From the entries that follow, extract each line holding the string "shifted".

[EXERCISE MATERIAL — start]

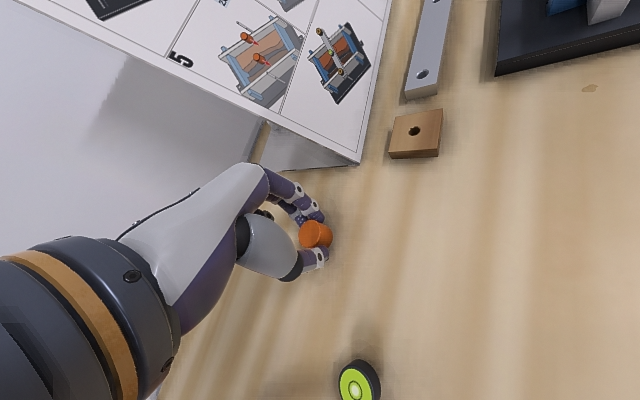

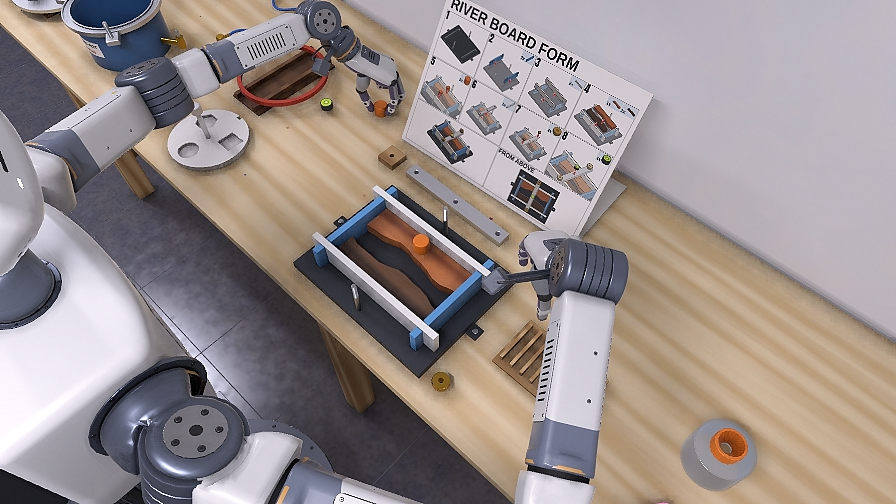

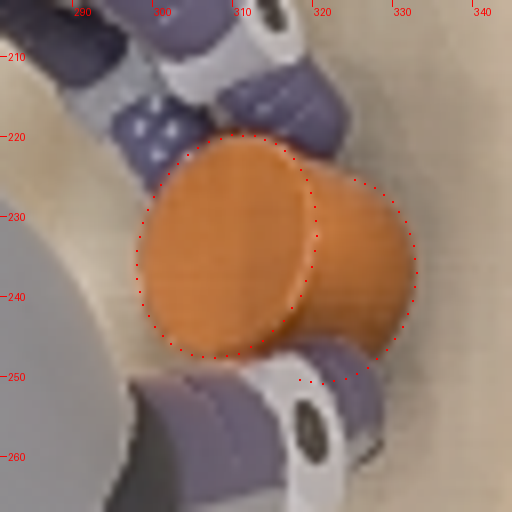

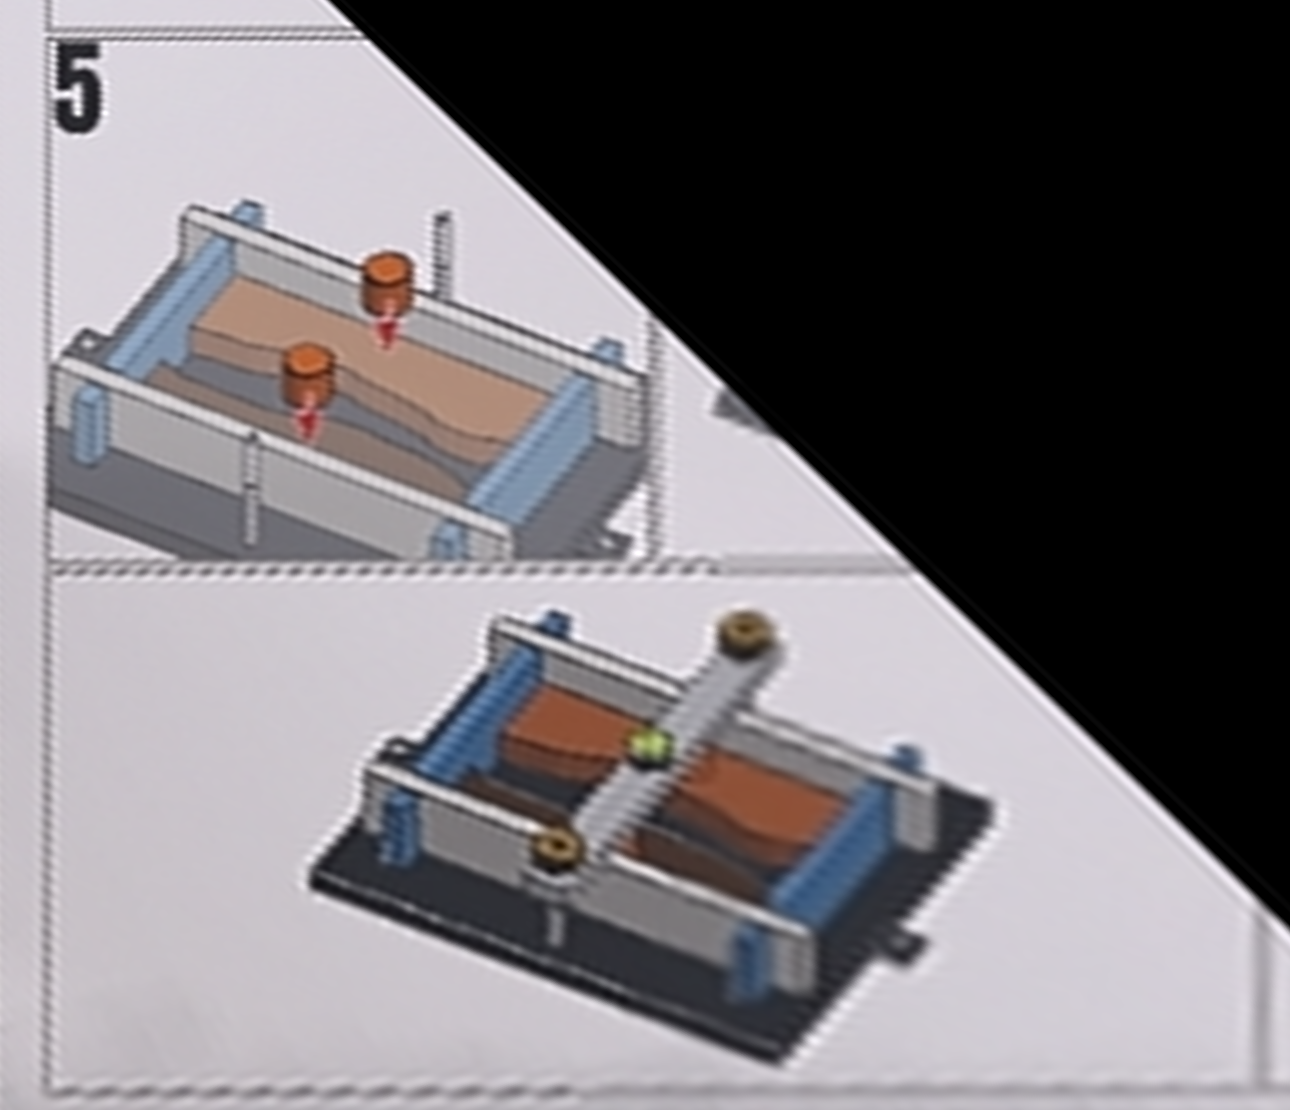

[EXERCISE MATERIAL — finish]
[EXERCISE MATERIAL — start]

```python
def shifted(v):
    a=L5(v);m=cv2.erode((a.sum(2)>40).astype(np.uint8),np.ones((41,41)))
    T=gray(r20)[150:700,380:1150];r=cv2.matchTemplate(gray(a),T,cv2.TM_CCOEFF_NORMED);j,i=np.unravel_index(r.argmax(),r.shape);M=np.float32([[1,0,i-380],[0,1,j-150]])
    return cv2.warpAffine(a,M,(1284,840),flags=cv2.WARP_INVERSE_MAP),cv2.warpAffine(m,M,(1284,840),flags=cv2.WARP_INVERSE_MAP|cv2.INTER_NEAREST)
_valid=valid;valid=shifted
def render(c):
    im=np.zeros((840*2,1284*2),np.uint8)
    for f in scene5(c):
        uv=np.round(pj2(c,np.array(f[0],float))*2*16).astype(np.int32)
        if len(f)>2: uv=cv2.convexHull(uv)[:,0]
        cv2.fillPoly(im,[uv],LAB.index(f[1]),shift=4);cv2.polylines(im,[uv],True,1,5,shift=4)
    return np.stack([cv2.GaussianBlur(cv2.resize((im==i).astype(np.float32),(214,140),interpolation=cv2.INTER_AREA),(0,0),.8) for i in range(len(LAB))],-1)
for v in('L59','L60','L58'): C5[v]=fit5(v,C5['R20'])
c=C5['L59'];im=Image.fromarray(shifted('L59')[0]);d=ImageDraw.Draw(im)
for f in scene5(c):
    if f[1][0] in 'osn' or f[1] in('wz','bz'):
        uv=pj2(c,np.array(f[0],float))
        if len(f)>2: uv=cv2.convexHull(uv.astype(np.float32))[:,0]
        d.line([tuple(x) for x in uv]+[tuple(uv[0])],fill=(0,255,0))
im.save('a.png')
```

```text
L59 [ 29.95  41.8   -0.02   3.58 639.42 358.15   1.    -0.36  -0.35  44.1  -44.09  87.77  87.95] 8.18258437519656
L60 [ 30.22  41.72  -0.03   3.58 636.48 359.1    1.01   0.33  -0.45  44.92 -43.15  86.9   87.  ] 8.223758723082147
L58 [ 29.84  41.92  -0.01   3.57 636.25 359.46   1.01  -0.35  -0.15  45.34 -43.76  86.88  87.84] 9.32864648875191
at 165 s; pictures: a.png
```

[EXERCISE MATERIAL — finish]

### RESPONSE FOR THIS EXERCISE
def shifted(v):
_valid=valid;valid=shifted
c=C5['L59'];im=Image.fromarray(shifted('L59')[0]);d=ImageDraw.Draw(im)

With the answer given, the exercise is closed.